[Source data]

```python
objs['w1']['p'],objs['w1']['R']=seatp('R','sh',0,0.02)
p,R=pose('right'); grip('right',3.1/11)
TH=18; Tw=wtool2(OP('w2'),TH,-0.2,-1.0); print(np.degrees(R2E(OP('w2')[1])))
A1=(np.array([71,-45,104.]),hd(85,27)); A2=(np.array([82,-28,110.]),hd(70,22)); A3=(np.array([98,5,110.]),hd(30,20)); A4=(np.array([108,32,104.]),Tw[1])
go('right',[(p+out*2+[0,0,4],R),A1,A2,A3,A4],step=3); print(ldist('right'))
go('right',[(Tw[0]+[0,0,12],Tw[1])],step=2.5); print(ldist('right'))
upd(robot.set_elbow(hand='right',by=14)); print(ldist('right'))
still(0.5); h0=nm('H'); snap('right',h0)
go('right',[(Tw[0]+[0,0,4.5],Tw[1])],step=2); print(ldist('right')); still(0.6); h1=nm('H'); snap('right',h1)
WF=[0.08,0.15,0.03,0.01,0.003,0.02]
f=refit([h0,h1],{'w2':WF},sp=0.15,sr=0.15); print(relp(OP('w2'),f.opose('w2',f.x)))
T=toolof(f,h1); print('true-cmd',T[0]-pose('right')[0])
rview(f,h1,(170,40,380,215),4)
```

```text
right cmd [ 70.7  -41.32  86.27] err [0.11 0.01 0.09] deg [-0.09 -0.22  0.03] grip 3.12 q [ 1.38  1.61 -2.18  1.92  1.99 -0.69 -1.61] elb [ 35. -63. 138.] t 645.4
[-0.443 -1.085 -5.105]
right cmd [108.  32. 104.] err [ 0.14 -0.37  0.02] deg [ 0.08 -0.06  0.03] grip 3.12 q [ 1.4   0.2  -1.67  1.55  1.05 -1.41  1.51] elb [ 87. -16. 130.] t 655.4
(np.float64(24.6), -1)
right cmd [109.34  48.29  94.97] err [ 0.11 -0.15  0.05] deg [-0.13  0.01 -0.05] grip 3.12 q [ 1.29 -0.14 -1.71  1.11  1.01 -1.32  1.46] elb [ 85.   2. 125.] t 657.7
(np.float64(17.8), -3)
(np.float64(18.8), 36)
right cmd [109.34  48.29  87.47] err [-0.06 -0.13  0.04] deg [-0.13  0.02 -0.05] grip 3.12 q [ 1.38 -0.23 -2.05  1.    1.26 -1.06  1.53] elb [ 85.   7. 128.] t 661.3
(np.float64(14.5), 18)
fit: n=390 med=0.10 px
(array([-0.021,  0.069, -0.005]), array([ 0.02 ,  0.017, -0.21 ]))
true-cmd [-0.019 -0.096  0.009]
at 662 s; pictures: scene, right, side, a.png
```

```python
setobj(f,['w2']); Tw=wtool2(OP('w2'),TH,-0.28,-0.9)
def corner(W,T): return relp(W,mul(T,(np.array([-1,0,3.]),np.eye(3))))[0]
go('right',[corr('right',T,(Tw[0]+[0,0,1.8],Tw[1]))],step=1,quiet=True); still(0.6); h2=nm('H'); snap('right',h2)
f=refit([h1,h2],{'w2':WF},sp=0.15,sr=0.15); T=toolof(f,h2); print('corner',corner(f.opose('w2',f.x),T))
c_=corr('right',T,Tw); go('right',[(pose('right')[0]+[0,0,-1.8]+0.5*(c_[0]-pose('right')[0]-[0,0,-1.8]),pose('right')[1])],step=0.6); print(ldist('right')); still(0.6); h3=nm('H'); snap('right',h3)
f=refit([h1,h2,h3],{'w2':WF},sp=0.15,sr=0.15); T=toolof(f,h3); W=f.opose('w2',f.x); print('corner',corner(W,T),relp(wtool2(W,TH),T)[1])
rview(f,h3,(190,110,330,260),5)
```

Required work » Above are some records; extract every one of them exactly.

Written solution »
```python
objs['w1']['p'],objs['w1']['R']=seatp('R','sh',0,0.02)
p,R=pose('right'); grip('right',3.1/11)
TH=18; Tw=wtool2(OP('w2'),TH,-0.2,-1.0); print(np.degrees(R2E(OP('w2')[1])))
A1=(np.array([71,-45,104.]),hd(85,27)); A2=(np.array([82,-28,110.]),hd(70,22)); A3=(np.array([98,5,110.]),hd(30,20)); A4=(np.array([108,32,104.]),Tw[1])
go('right',[(p+out*2+[0,0,4],R),A1,A2,A3,A4],step=3); print(ldist('right'))
go('right',[(Tw[0]+[0,0,12],Tw[1])],step=2.5); print(ldist('right'))
upd(robot.set_elbow(hand='right',by=14)); print(ldist('right'))
still(0.5); h0=nm('H'); snap('right',h0)
go('right',[(Tw[0]+[0,0,4.5],Tw[1])],step=2); print(ldist('right')); still(0.6); h1=nm('H'); snap('right',h1)
WF=[0.08,0.15,0.03,0.01,0.003,0.02]
f=refit([h0,h1],{'w2':WF},sp=0.15,sr=0.15); print(relp(OP('w2'),f.opose('w2',f.x)))
T=toolof(f,h1); print('true-cmd',T[0]-pose('right')[0])
rview(f,h1,(170,40,380,215),4)
```

```text
right cmd [ 70.7  -41.32  86.27] err [0.11 0.01 0.09] deg [-0.09 -0.22  0.03] grip 3.12 q [ 1.38  1.61 -2.18  1.92  1.99 -0.69 -1.61] elb [ 35. -63. 138.] t 645.4
[-0.443 -1.085 -5.105]
right cmd [108.  32. 104.] err [ 0.14 -0.37  0.02] deg [ 0.08 -0.06  0.03] grip 3.12 q [ 1.4   0.2  -1.67  1.55  1.05 -1.41  1.51] elb [ 87. -16. 130.] t 655.4
(np.float64(24.6), -1)
right cmd [109.34  48.29  94.97] err [ 0.11 -0.15  0.05] deg [-0.13  0.01 -0.05] grip 3.12 q [ 1.29 -0.14 -1.71  1.11  1.01 -1.32  1.46] elb [ 85.   2. 125.] t 657.7
(np.float64(17.8), -3)
(np.float64(18.8), 36)
right cmd [109.34  48.29  87.47] err [-0.06 -0.13  0.04] deg [-0.13  0.02 -0.05] grip 3.12 q [ 1.38 -0.23 -2.05  1.    1.26 -1.06  1.53] elb [ 85.   7. 128.] t 661.3
(np.float64(14.5), 18)
fit: n=390 med=0.10 px
(array([-0.021,  0.069, -0.005]), array([ 0.02 ,  0.017, -0.21 ]))
true-cmd [-0.019 -0.096  0.009]
at 662 s; pictures: scene, right, side, a.png
```

```python
setobj(f,['w2']); Tw=wtool2(OP('w2'),TH,-0.28,-0.9)
def corner(W,T): return relp(W,mul(T,(np.array([-1,0,3.]),np.eye(3))))[0]
go('right',[corr('right',T,(Tw[0]+[0,0,1.8],Tw[1]))],step=1,quiet=True); still(0.6); h2=nm('H'); snap('right',h2)
f=refit([h1,h2],{'w2':WF},sp=0.15,sr=0.15); T=toolof(f,h2); print('corner',corner(f.opose('w2',f.x),T))
c_=corr('right',T,Tw); go('right',[(pose('right')[0]+[0,0,-1.8]+0.5*(c_[0]-pose('right')[0]-[0,0,-1.8]),pose('right')[1])],step=0.6); print(ldist('right')); still(0.6); h3=nm('H'); snap('right',h3)
f=refit([h1,h2,h3],{'w2':WF},sp=0.15,sr=0.15); T=toolof(f,h3); W=f.opose('w2',f.x); print('corner',corner(W,T),relp(wtool2(W,TH),T)[1])
rview(f,h3,(190,110,330,260),5)
```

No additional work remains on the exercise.